If there are no surprises, the U.S. Treasury bond market is expected to achieve a monthly rise for the third consecutive month, which would be the longest uptrend in three years.
Market pricing indicates that investors are prepared for a Federal Reserve rate cut in September, with the current question being whether there will be more rate cuts. BlackRock expects three rate cuts this year.
Due to the recent rise in U.S. Treasury bond prices, the Bloomberg U.S. Treasury Bond Index, which tracks U.S. Treasury bonds, has seen a cumulative increase of about 1.3% since the beginning of July, with a return rate increase of about 3.9% since the end of April. It will continue to rise for the third consecutive month in July, marking the longest period of monthly increases since July 2021.
On Monday, the prices of U.S. Treasury bonds generally continued to rise, with the benchmark 10-year U.S. Treasury bond yield hitting a new low in over a week, opening the prelude to this week's super central bank week. From Wednesday noon Beijing time to Thursday evening, the central banks of Japan, the United States, and the United Kingdom will announce their monetary policy decisions in succession, and the global market will experience the most exciting 32 hours.
The well-known financial journalist Nick Timiraos wrote over the weekend that this week's Federal Reserve monetary policy meeting is unlikely to cut rates, but as inflation improves and the labor market shows signs of cooling, and the Federal Reserve's risk considerations change, from worrying about the risk of rising inflation to worrying about rising unemployment, the Federal Reserve will send a signal to cut rates this week, preparing for a rate cut in September.
Wells Fargo macro strategist Erik Nelson commented on Monday that if you look at the market pricing, you will find that we are ready for a rate cut in September, and there will definitely be two rate cuts. He believes that for the market, the bigger question is whether there will be six or more rate cuts.
Notably, earlier on Monday some traders are even betting on a 50 basis point rate cut by the Federal Reserve in September.
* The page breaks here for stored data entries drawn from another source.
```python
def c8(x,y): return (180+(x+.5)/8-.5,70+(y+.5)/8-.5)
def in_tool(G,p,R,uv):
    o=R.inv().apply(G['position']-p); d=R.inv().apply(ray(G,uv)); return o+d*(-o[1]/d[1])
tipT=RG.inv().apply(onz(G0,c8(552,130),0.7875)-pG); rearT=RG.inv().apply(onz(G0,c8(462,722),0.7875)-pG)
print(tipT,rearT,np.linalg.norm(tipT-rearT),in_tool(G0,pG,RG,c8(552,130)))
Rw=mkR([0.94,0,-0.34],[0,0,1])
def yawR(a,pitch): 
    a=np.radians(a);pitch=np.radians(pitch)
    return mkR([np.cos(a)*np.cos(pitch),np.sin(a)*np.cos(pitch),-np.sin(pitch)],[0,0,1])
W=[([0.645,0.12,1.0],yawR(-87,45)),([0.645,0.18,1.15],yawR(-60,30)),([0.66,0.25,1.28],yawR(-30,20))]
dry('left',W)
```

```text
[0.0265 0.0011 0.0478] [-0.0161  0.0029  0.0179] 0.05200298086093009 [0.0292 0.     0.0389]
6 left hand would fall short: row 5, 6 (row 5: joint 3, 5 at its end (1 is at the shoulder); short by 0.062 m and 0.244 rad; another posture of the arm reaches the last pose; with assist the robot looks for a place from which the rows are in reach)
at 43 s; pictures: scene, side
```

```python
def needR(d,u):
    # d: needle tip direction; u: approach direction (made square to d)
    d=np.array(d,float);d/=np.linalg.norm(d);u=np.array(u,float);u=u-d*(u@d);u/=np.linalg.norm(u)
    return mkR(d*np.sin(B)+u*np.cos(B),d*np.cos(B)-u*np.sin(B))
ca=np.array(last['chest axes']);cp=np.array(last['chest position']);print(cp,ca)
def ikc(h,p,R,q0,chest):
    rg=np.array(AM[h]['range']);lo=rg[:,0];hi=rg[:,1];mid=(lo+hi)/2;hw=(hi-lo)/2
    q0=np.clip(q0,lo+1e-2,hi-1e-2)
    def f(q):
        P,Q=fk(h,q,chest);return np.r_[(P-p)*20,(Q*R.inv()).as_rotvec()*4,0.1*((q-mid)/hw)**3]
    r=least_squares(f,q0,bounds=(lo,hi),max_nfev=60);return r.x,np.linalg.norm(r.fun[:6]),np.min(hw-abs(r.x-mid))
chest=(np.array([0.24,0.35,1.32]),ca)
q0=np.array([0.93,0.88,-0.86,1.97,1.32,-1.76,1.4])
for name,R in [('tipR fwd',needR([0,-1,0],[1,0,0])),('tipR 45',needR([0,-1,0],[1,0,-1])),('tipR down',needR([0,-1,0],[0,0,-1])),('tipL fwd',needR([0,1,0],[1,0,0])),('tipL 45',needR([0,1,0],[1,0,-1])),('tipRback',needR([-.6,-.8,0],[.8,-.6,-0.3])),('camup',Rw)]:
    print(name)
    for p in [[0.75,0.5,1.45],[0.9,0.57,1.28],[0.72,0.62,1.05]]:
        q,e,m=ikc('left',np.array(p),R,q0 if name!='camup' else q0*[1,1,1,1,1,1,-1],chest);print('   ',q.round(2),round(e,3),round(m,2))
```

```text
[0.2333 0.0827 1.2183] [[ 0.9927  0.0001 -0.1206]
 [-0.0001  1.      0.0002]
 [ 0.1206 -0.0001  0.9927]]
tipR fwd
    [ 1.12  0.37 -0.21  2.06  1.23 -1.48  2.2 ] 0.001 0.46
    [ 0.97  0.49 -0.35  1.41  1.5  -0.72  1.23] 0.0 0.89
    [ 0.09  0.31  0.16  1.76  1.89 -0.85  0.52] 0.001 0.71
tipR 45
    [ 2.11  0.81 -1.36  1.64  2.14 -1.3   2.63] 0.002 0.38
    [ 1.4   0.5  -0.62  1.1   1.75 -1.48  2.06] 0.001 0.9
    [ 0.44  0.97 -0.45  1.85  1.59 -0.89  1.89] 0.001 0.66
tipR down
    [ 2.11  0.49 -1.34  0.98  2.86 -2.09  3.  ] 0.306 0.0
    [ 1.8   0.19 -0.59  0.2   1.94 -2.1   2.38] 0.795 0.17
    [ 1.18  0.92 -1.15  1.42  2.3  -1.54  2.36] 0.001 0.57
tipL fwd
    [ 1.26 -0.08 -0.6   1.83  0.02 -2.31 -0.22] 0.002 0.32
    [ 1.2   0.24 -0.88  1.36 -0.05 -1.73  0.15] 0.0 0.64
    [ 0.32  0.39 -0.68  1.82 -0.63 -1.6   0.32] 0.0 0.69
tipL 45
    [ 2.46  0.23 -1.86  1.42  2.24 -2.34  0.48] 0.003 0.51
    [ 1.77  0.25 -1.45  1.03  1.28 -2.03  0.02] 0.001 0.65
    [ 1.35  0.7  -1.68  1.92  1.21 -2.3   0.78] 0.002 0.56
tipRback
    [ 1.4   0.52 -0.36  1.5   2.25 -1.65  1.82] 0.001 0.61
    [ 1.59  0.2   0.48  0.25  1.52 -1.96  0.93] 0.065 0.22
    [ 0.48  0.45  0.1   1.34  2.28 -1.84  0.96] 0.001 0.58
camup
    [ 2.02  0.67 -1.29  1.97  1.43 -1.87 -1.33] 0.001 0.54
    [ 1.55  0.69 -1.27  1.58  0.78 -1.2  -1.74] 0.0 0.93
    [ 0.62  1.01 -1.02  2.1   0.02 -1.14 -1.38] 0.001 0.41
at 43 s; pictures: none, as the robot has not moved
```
Analysis suggests that this reflects the market's concern about a recession. The steepening of the U.S. Treasury yield curve and significant cooling of the labor market support this radical market expectation, but at the same time, the economic data released shows strong vitality in the U.S. economy.
Kate Moore, head of thematic strategy at BlackRock, said on Monday that it is difficult for Federal Reserve officials to make decisions now, and they want to be cautious, especially before the U.S. election. BlackRock expects the Fed to cut rates in September, and there will likely be three rate cuts this year, and then another rate cut in the first half of next year, because BlackRock expects to face more downward pressure on inflation later.
David Mericle, the chief U.S. economist at Goldman Sachs Research, said he expects the Federal Reserve's post-meeting statement this week to include some modified wording, implying that the central bank's decision-makers feel more comfortable with the idea of a rate cut due to favorable data.
Last week, former Federal Reserve third-in-command and former New York Federal Reserve Chairman Dudley, who had called for a rate hike by the Federal Reserve in 2019, wrote that he has changed his view and is now calling for the Federal Reserve to cut rates this month.
Dudley believes that part of the reason Federal Reserve officials suggest that they will not cut rates this month is that they have misunderstood the labor market, and the deterioration of this market will produce a self-reinforcing economic feedback loop. Historical experience shows that when the labor market cools to this extent, it tends to decline more rapidly, and delaying a rate cut will increase the risk of a recession.
Some analysts are also cautious about rate cuts. They believe the fundamentals of the U.S. economy are good and there is no need to rush to cut rates. J.P. Morgan said in a report last Friday that it expects Federal Reserve Chairman Powell to avoid holding any specific meeting when cutting rates for the first time. They also believe that there is no sufficient reason to support a rate cut by the Federal Reserve.